Abigail Baxter no tenía nada más que hacer: las sillas y las mesas estaban donde tenían que estar, el DJ pinchaba sin problemas de sonido, el ponche estaba servido y los alumnos bailaban sin parar. Pero sólo eran las ocho y media y aún tenía que esperar a que fueran poco más de las nueve. Entonces se iría, justo después del anuncio del Rey y la Reina del baile, a Steve Lee y a Madison Williams concretamente. Eran de último curso y llevaban juntos desde el jardín de infancia. Ellos siempre ganaban y Abigail creía que se lo merecían.
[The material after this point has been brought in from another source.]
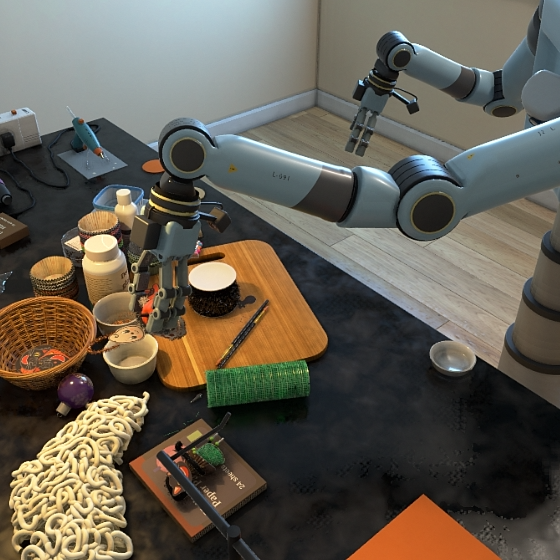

—Ay, Abby, Abby —dijo su amiga Rachel que se dejó caer en la silla—. Me lo estoy pasando genial, pero estoy agotada.
—¿Y tu cita? —preguntó ella mirando su reloj de pulsera.
—Ha ido al baño. John es genial, creo que es el hombre de mi vida.
Abigail se rió porque su amiga se enamoraba de uno distinto de un mes para otro.
—¿Abigail?
Se dio la vuelta cuando reconoció la voz de Carl Draper. Tenía una sonrisa de oreja a oreja y a una chica muy mona del brazo.
—¡Hola! —los saludó—. Me alegra verte, ¿os lo pasáis bien?
—Sí, sí. Ella es Demi Prince.
Ambas se saludaron.
—Abigail, ¿quieres bailar conmigo?
Abigail abrió mucho los ojos y miró a la chica que no se había inmutado ni un ápice ante la propuesta de Carl.
—Oh, ¿en serio?¿Y ella?
No tenía ganas de bailar con nadie. No lo había hecho durante toda la velada pese a que se lo habían pedido varias veces. Bueno, sólo quería bailar con alguien pero no estaba presente.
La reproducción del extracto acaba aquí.